Copyright © 2016, 2020 Thomas M. Eastep
Permission is granted to copy, distribute and/or modify this document under the terms of the GNU Free Documentation License, Version 1.2 or any later version published by the Free Software Foundation; with no Invariant Sections, with no Front-Cover, and with no Back-Cover Texts. A copy of the license is included in the section entitled “GNU Free Documentation License”.
2020/03/06
Table of Contents
Both Docker and Shorewall assume that they 'own' the iptables configuration. This leads to problems when Shorewall is restarted or reloaded, because it drops all of the rules added by Docker. Fortunately, the extensibility features in Shorewall allow users to create their own solution for saving the Docker-generated rules before these operations and restoring them afterwards.

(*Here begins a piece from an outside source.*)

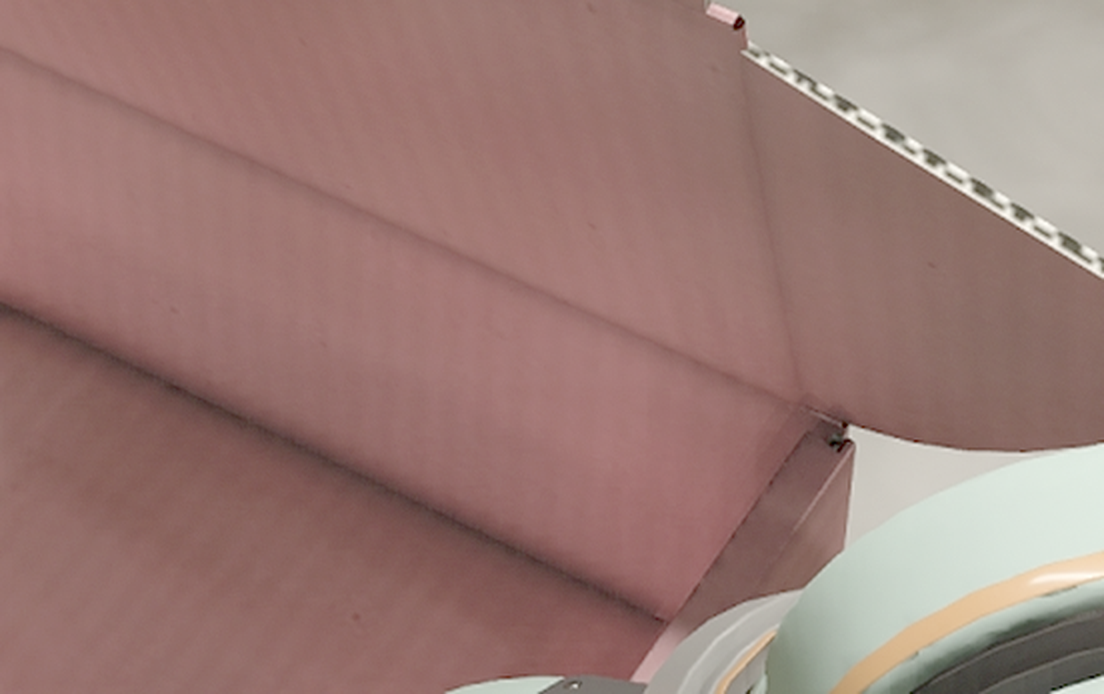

Beginning with Shorewall 5.0.6, Shorewall has native support for simple Docker configurations. This support is enabled by setting DOCKER=Yes in shorewall.conf. With this setting, the generated script saves the Docker-created ruleset before executing a stop, start, restart or reload operation and restores those rules along with the Shorewall-generated ruleset.
Important
Shorewall currently doesn't support Docker Swarm mode.
Warning
On Debian and Debian-derived systems, systemctl restart shorewall will lose Docker rules. You can work around this issue using a method provided by J Cliff Armstrong:
Type as root:
systemctl edit shorewall.service
This will open the default terminal editor to a blank file in which you can paste the following:
[Service] # reset ExecStop ExecStop= # set ExecStop to "stop" instead of "clear" ExecStop=/sbin/shorewall $OPTIONS stop
Then type systemctl daemon-reload to activate the changes. This change will survive future updates of the shorewall package from apt repositories. The override file itself will be saved to `/etc/systemd/system/shorewall.service.d/`.
This support assumes that the default Docker bridge (docker0) is
being used. It is recommended that this bridge be defined to Shorewall in
shorewall-interfaces(8).
As shown below, you can control inter-container communication using the
bridge
and routeback
options. If docker0
is not defined to Shorewall, then Shorewall will save and restore the
FORWARD chain rules involving that interface.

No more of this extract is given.